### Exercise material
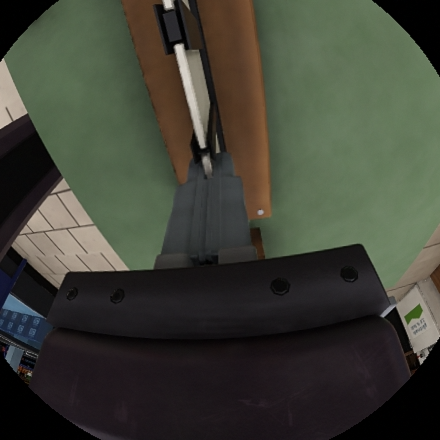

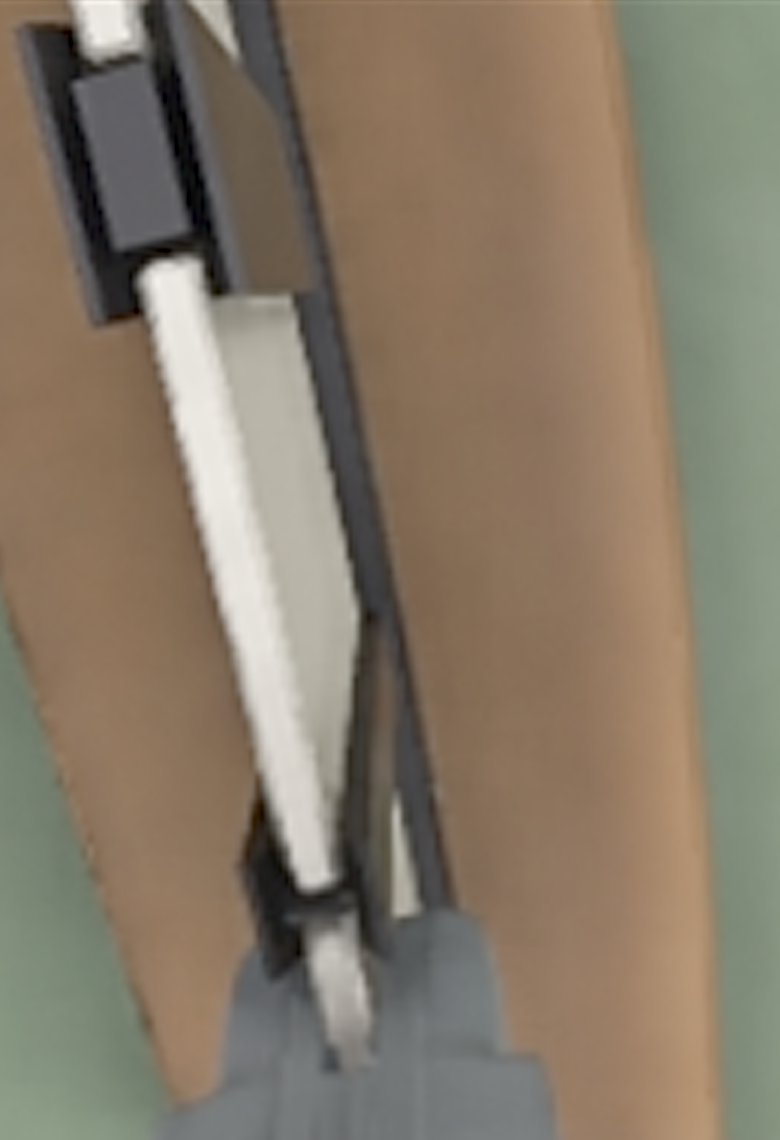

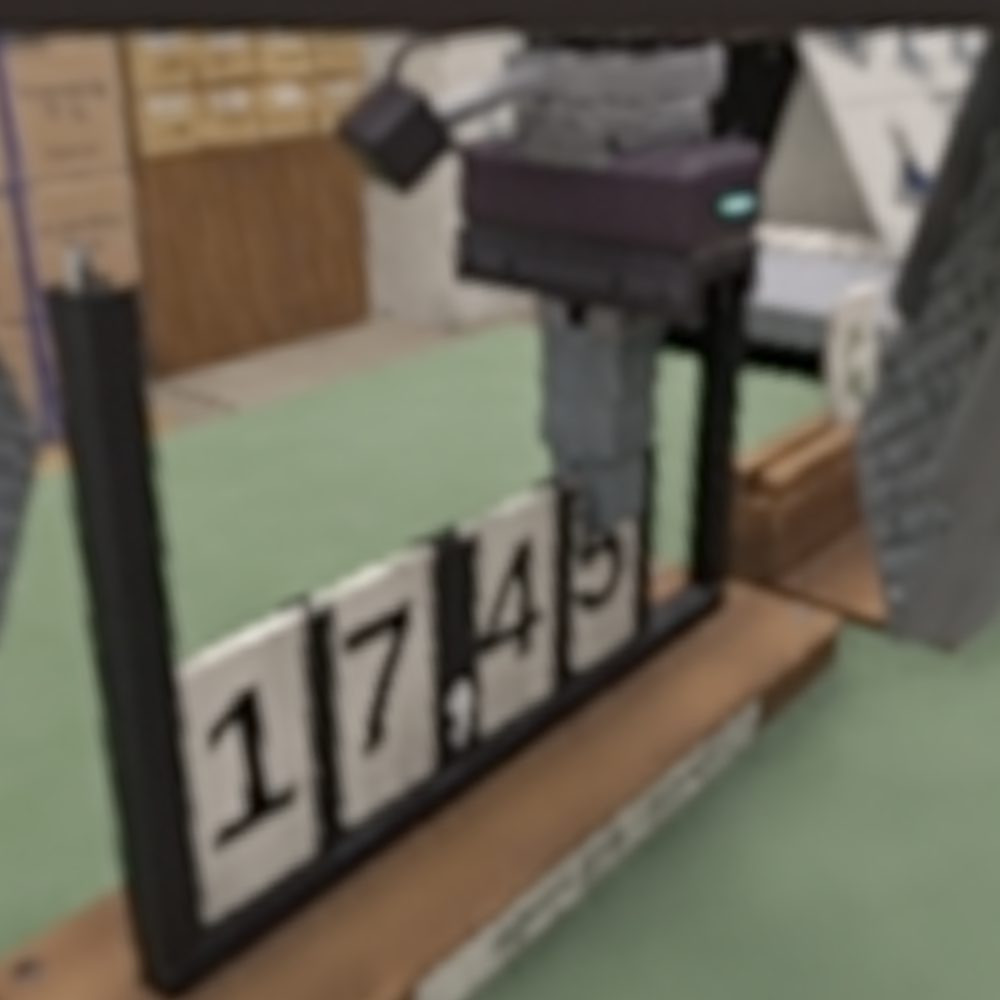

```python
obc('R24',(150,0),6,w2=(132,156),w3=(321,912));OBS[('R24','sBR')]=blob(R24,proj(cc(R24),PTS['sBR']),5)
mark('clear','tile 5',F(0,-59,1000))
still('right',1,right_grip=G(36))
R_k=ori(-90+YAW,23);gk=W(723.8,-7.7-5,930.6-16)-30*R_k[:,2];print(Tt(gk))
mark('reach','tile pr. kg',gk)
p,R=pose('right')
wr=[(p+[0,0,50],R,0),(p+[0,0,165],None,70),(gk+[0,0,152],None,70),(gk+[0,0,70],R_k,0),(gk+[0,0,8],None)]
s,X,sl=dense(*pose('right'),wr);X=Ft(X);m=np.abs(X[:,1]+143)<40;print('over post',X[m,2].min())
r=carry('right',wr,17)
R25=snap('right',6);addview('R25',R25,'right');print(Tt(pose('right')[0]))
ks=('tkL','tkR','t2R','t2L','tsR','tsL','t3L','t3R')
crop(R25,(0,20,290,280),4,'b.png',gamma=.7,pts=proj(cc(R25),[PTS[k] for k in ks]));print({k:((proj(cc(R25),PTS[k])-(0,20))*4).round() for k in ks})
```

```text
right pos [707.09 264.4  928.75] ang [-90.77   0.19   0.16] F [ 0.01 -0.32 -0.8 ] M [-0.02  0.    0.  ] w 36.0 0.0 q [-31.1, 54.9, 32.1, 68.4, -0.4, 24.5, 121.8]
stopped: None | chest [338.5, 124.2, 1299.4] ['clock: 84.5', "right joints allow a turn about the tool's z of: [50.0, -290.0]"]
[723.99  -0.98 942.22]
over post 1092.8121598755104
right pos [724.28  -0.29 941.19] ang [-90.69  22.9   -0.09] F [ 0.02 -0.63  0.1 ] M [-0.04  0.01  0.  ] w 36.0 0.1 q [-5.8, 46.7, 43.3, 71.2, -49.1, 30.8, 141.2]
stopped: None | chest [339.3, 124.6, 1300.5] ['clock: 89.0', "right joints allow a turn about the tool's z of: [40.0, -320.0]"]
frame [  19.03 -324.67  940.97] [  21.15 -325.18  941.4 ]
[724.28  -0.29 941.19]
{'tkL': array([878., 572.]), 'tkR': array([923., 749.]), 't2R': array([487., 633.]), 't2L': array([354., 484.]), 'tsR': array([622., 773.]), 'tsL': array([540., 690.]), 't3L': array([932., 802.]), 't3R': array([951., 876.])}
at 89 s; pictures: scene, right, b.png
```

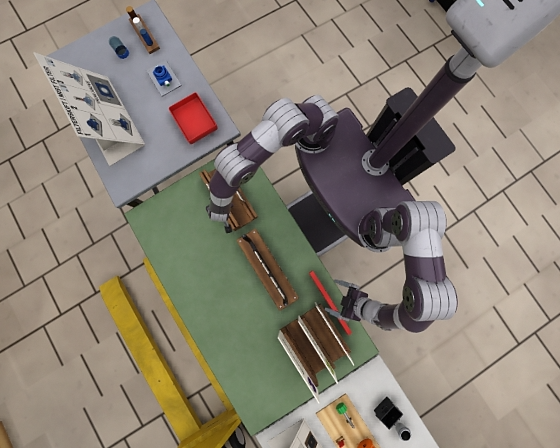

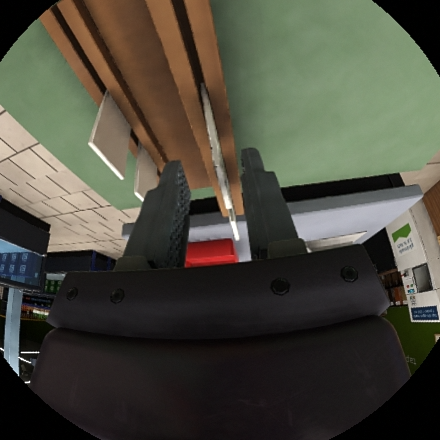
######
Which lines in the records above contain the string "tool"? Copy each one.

stopped: None | chest [338.5, 124.2, 1299.4] ['clock: 84.5', "right joints allow a turn about the tool's z of: [50.0, -290.0]"]
stopped: None | chest [339.3, 124.6, 1300.5] ['clock: 89.0', "right joints allow a turn about the tool's z of: [40.0, -320.0]"]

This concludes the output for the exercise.